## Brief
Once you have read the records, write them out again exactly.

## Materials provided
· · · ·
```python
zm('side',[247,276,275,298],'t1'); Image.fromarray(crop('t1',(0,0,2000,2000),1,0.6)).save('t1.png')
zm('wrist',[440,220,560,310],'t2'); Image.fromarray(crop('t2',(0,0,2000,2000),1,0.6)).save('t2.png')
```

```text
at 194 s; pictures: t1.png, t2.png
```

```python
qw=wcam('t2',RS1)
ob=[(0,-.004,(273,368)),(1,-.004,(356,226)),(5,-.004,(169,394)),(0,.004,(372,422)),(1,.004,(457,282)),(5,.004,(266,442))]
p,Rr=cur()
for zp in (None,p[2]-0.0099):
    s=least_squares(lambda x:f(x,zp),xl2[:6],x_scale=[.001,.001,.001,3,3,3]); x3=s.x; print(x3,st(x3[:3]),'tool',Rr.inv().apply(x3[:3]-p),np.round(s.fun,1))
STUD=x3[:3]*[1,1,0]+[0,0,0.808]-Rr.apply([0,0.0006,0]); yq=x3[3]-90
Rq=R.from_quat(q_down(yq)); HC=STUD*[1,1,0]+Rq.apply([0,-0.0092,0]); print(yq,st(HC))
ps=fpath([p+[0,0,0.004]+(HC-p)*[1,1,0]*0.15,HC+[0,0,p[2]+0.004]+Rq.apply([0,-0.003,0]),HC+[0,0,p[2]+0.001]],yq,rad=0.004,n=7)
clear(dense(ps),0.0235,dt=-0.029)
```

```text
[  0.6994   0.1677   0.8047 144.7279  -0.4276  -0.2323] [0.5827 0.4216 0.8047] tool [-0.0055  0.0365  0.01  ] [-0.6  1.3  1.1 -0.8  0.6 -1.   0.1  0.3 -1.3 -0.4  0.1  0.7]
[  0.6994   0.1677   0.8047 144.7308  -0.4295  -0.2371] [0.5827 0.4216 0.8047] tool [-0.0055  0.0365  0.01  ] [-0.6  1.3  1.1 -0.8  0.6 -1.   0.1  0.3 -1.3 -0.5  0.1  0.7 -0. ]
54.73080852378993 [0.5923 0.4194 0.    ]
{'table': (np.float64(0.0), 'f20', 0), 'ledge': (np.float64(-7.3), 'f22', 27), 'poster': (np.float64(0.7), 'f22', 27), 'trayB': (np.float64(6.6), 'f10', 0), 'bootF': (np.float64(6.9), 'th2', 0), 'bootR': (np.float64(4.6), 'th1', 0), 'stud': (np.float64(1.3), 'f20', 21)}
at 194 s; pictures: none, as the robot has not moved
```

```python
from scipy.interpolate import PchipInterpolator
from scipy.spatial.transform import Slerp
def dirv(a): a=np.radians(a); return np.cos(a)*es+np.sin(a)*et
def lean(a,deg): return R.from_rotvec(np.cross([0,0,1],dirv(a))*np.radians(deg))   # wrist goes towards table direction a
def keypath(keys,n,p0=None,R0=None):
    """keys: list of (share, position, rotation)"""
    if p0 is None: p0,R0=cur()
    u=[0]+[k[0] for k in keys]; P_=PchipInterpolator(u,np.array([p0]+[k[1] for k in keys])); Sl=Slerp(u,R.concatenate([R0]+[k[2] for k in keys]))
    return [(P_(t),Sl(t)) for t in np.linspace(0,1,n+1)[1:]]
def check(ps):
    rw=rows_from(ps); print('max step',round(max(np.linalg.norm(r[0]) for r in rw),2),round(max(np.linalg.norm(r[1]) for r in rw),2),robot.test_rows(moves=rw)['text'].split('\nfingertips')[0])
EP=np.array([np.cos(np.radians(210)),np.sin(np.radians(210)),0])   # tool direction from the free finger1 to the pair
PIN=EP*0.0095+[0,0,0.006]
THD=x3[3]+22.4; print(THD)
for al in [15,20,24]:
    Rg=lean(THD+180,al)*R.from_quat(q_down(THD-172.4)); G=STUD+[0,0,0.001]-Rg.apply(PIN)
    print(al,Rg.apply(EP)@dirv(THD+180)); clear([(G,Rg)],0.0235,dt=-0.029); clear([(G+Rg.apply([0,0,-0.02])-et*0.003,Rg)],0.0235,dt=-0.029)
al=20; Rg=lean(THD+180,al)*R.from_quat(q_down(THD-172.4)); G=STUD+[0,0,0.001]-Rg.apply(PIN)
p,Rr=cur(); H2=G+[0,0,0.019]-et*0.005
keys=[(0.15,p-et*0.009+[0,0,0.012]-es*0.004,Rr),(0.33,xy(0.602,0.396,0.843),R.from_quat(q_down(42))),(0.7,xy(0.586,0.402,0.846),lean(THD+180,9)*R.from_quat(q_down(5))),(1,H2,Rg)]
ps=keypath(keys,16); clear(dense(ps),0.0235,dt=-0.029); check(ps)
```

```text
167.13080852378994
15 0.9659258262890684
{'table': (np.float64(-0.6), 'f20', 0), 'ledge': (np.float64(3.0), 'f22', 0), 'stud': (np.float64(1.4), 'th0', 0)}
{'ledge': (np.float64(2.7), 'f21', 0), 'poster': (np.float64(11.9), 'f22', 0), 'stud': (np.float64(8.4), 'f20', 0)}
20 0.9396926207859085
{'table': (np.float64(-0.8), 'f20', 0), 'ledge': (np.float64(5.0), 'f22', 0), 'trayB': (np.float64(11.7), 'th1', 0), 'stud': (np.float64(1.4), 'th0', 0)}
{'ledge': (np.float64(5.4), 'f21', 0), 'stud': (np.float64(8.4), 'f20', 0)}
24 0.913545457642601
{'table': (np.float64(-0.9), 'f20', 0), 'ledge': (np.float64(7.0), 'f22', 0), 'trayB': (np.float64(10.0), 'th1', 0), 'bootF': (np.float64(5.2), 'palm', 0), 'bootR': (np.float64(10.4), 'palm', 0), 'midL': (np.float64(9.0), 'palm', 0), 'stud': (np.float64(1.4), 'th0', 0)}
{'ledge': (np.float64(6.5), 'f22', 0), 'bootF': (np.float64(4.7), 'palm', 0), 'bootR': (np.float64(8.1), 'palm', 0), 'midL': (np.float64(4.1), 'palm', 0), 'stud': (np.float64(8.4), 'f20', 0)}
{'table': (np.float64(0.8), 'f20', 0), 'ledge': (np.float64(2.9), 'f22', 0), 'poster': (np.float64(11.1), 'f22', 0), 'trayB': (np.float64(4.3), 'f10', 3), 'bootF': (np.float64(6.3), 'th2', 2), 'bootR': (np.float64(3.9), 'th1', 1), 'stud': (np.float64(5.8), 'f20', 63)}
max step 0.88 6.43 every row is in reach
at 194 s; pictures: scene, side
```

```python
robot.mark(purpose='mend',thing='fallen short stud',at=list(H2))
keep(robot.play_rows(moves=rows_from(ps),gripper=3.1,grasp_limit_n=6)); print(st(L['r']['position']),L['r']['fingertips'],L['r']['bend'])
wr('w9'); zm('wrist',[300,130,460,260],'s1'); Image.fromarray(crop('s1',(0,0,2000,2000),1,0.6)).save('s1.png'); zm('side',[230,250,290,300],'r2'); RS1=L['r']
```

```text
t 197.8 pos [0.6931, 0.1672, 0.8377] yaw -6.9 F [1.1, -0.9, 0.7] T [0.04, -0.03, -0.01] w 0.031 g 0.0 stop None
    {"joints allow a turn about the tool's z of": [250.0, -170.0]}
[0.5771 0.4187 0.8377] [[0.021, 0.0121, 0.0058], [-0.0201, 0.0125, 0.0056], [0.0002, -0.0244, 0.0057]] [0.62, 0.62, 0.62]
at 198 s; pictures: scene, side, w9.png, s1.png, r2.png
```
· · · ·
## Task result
```python
zm('side',[247,276,275,298],'t1'); Image.fromarray(crop('t1',(0,0,2000,2000),1,0.6)).save('t1.png')
zm('wrist',[440,220,560,310],'t2'); Image.fromarray(crop('t2',(0,0,2000,2000),1,0.6)).save('t2.png')
```

```text
at 194 s; pictures: t1.png, t2.png
```

```python
qw=wcam('t2',RS1)
ob=[(0,-.004,(273,368)),(1,-.004,(356,226)),(5,-.004,(169,394)),(0,.004,(372,422)),(1,.004,(457,282)),(5,.004,(266,442))]
p,Rr=cur()
for zp in (None,p[2]-0.0099):
    s=least_squares(lambda x:f(x,zp),xl2[:6],x_scale=[.001,.001,.001,3,3,3]); x3=s.x; print(x3,st(x3[:3]),'tool',Rr.inv().apply(x3[:3]-p),np.round(s.fun,1))
STUD=x3[:3]*[1,1,0]+[0,0,0.808]-Rr.apply([0,0.0006,0]); yq=x3[3]-90
Rq=R.from_quat(q_down(yq)); HC=STUD*[1,1,0]+Rq.apply([0,-0.0092,0]); print(yq,st(HC))
ps=fpath([p+[0,0,0.004]+(HC-p)*[1,1,0]*0.15,HC+[0,0,p[2]+0.004]+Rq.apply([0,-0.003,0]),HC+[0,0,p[2]+0.001]],yq,rad=0.004,n=7)
clear(dense(ps),0.0235,dt=-0.029)
```

```text
[  0.6994   0.1677   0.8047 144.7279  -0.4276  -0.2323] [0.5827 0.4216 0.8047] tool [-0.0055  0.0365  0.01  ] [-0.6  1.3  1.1 -0.8  0.6 -1.   0.1  0.3 -1.3 -0.4  0.1  0.7]
[  0.6994   0.1677   0.8047 144.7308  -0.4295  -0.2371] [0.5827 0.4216 0.8047] tool [-0.0055  0.0365  0.01  ] [-0.6  1.3  1.1 -0.8  0.6 -1.   0.1  0.3 -1.3 -0.5  0.1  0.7 -0. ]
54.73080852378993 [0.5923 0.4194 0.    ]
{'table': (np.float64(0.0), 'f20', 0), 'ledge': (np.float64(-7.3), 'f22', 27), 'poster': (np.float64(0.7), 'f22', 27), 'trayB': (np.float64(6.6), 'f10', 0), 'bootF': (np.float64(6.9), 'th2', 0), 'bootR': (np.float64(4.6), 'th1', 0), 'stud': (np.float64(1.3), 'f20', 21)}
at 194 s; pictures: none, as the robot has not moved
```

```python
from scipy.interpolate import PchipInterpolator
from scipy.spatial.transform import Slerp
def dirv(a): a=np.radians(a); return np.cos(a)*es+np.sin(a)*et
def lean(a,deg): return R.from_rotvec(np.cross([0,0,1],dirv(a))*np.radians(deg))   # wrist goes towards table direction a
def keypath(keys,n,p0=None,R0=None):
    """keys: list of (share, position, rotation)"""
    if p0 is None: p0,R0=cur()
    u=[0]+[k[0] for k in keys]; P_=PchipInterpolator(u,np.array([p0]+[k[1] for k in keys])); Sl=Slerp(u,R.concatenate([R0]+[k[2] for k in keys]))
    return [(P_(t),Sl(t)) for t in np.linspace(0,1,n+1)[1:]]
def check(ps):
    rw=rows_from(ps); print('max step',round(max(np.linalg.norm(r[0]) for r in rw),2),round(max(np.linalg.norm(r[1]) for r in rw),2),robot.test_rows(moves=rw)['text'].split('\nfingertips')[0])
EP=np.array([np.cos(np.radians(210)),np.sin(np.radians(210)),0])   # tool direction from the free finger1 to the pair
PIN=EP*0.0095+[0,0,0.006]
THD=x3[3]+22.4; print(THD)
for al in [15,20,24]:
    Rg=lean(THD+180,al)*R.from_quat(q_down(THD-172.4)); G=STUD+[0,0,0.001]-Rg.apply(PIN)
    print(al,Rg.apply(EP)@dirv(THD+180)); clear([(G,Rg)],0.0235,dt=-0.029); clear([(G+Rg.apply([0,0,-0.02])-et*0.003,Rg)],0.0235,dt=-0.029)
al=20; Rg=lean(THD+180,al)*R.from_quat(q_down(THD-172.4)); G=STUD+[0,0,0.001]-Rg.apply(PIN)
p,Rr=cur(); H2=G+[0,0,0.019]-et*0.005
keys=[(0.15,p-et*0.009+[0,0,0.012]-es*0.004,Rr),(0.33,xy(0.602,0.396,0.843),R.from_quat(q_down(42))),(0.7,xy(0.586,0.402,0.846),lean(THD+180,9)*R.from_quat(q_down(5))),(1,H2,Rg)]
ps=keypath(keys,16); clear(dense(ps),0.0235,dt=-0.029); check(ps)
```

```text
167.13080852378994
15 0.9659258262890684
{'table': (np.float64(-0.6), 'f20', 0), 'ledge': (np.float64(3.0), 'f22', 0), 'stud': (np.float64(1.4), 'th0', 0)}
{'ledge': (np.float64(2.7), 'f21', 0), 'poster': (np.float64(11.9), 'f22', 0), 'stud': (np.float64(8.4), 'f20', 0)}
20 0.9396926207859085
{'table': (np.float64(-0.8), 'f20', 0), 'ledge': (np.float64(5.0), 'f22', 0), 'trayB': (np.float64(11.7), 'th1', 0), 'stud': (np.float64(1.4), 'th0', 0)}
{'ledge': (np.float64(5.4), 'f21', 0), 'stud': (np.float64(8.4), 'f20', 0)}
24 0.913545457642601
{'table': (np.float64(-0.9), 'f20', 0), 'ledge': (np.float64(7.0), 'f22', 0), 'trayB': (np.float64(10.0), 'th1', 0), 'bootF': (np.float64(5.2), 'palm', 0), 'bootR': (np.float64(10.4), 'palm', 0), 'midL': (np.float64(9.0), 'palm', 0), 'stud': (np.float64(1.4), 'th0', 0)}
{'ledge': (np.float64(6.5), 'f22', 0), 'bootF': (np.float64(4.7), 'palm', 0), 'bootR': (np.float64(8.1), 'palm', 0), 'midL': (np.float64(4.1), 'palm', 0), 'stud': (np.float64(8.4), 'f20', 0)}
{'table': (np.float64(0.8), 'f20', 0), 'ledge': (np.float64(2.9), 'f22', 0), 'poster': (np.float64(11.1), 'f22', 0), 'trayB': (np.float64(4.3), 'f10', 3), 'bootF': (np.float64(6.3), 'th2', 2), 'bootR': (np.float64(3.9), 'th1', 1), 'stud': (np.float64(5.8), 'f20', 63)}
max step 0.88 6.43 every row is in reach
at 194 s; pictures: scene, side
```

```python
robot.mark(purpose='mend',thing='fallen short stud',at=list(H2))
keep(robot.play_rows(moves=rows_from(ps),gripper=3.1,grasp_limit_n=6)); print(st(L['r']['position']),L['r']['fingertips'],L['r']['bend'])
wr('w9'); zm('wrist',[300,130,460,260],'s1'); Image.fromarray(crop('s1',(0,0,2000,2000),1,0.6)).save('s1.png'); zm('side',[230,250,290,300],'r2'); RS1=L['r']
```

```text
t 197.8 pos [0.6931, 0.1672, 0.8377] yaw -6.9 F [1.1, -0.9, 0.7] T [0.04, -0.03, -0.01] w 0.031 g 0.0 stop None
    {"joints allow a turn about the tool's z of": [250.0, -170.0]}
[0.5771 0.4187 0.8377] [[0.021, 0.0121, 0.0058], [-0.0201, 0.0125, 0.0056], [0.0002, -0.0244, 0.0057]] [0.62, 0.62, 0.62]
at 198 s; pictures: scene, side, w9.png, s1.png, r2.png
```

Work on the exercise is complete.